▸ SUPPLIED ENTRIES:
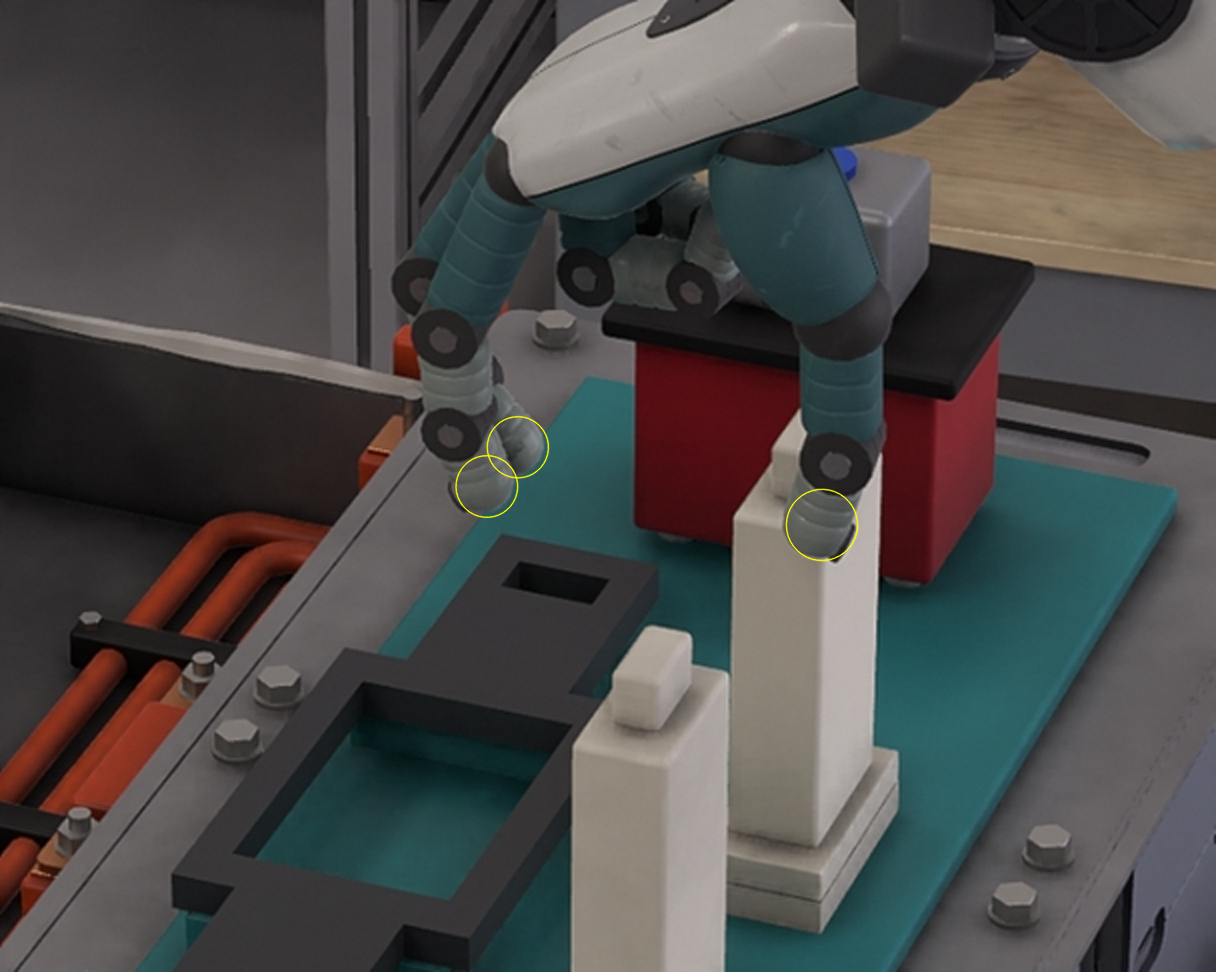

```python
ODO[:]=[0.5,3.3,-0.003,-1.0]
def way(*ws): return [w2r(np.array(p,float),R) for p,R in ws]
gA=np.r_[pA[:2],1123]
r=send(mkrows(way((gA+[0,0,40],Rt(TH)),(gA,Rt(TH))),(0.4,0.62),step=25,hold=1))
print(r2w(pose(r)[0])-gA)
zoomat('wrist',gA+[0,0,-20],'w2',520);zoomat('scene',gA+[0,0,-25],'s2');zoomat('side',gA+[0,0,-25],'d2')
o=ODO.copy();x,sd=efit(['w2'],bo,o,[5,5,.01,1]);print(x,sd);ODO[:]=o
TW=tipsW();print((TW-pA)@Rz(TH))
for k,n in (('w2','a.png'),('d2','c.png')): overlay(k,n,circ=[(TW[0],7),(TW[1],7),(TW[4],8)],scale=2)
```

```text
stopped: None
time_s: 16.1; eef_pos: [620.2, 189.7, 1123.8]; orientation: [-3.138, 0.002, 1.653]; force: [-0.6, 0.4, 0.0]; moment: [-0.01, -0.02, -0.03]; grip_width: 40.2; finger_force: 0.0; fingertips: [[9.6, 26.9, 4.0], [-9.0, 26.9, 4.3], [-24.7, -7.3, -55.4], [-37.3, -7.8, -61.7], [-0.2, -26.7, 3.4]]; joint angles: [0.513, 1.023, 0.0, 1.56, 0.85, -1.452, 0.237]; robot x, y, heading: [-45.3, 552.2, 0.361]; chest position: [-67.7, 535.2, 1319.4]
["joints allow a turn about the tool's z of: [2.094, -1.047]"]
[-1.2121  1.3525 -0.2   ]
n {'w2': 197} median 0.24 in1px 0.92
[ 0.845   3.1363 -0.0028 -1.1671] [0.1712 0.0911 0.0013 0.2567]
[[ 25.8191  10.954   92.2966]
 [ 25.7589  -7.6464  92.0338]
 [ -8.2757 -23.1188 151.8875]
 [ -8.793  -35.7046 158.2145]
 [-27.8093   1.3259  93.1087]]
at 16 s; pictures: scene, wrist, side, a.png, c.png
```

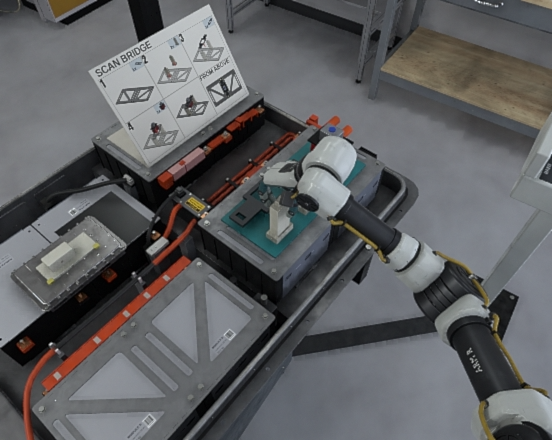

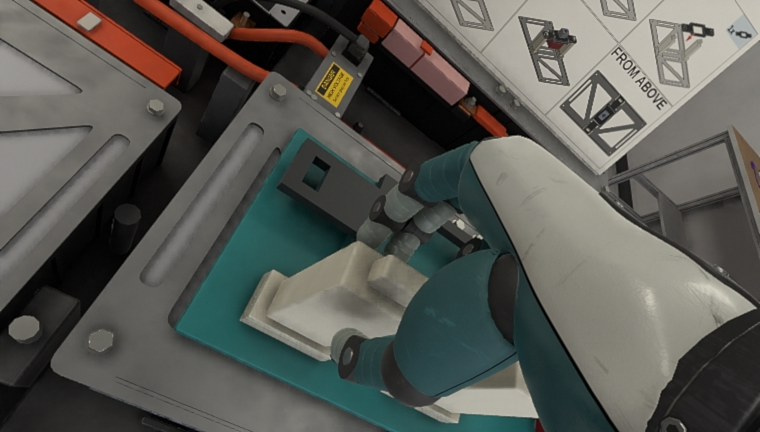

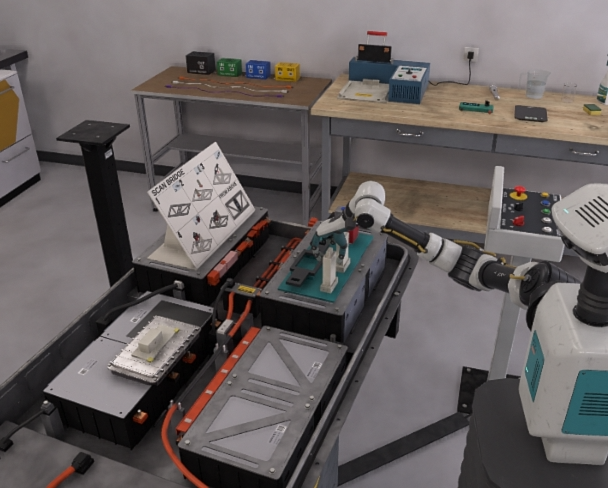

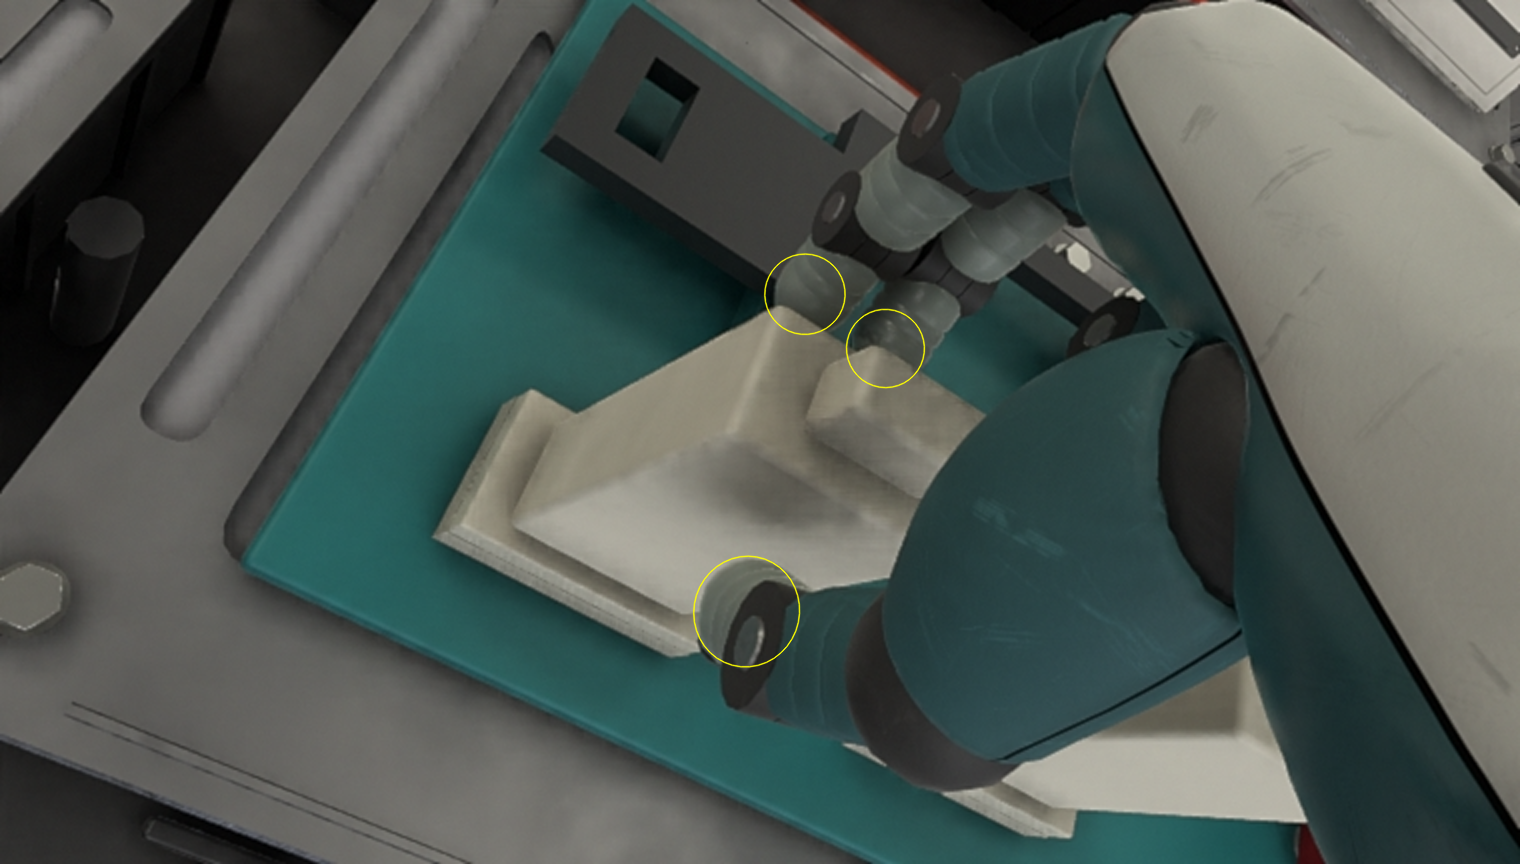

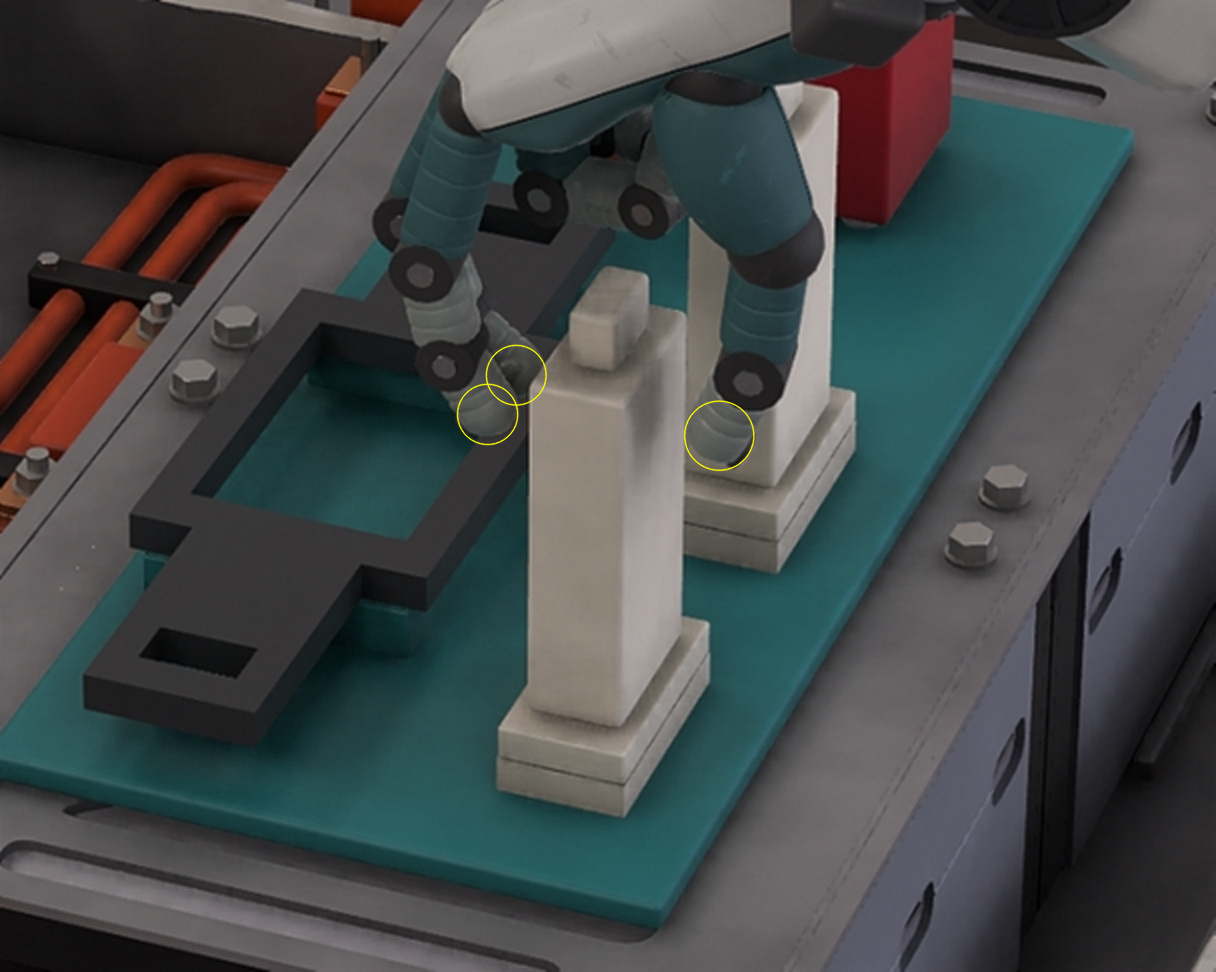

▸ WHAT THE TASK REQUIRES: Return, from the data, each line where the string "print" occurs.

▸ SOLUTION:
print(r2w(pose(r)[0])-gA)
o=ODO.copy();x,sd=efit(['w2'],bo,o,[5,5,.01,1]);print(x,sd);ODO[:]=o
TW=tipsW();print((TW-pA)@Rz(TH))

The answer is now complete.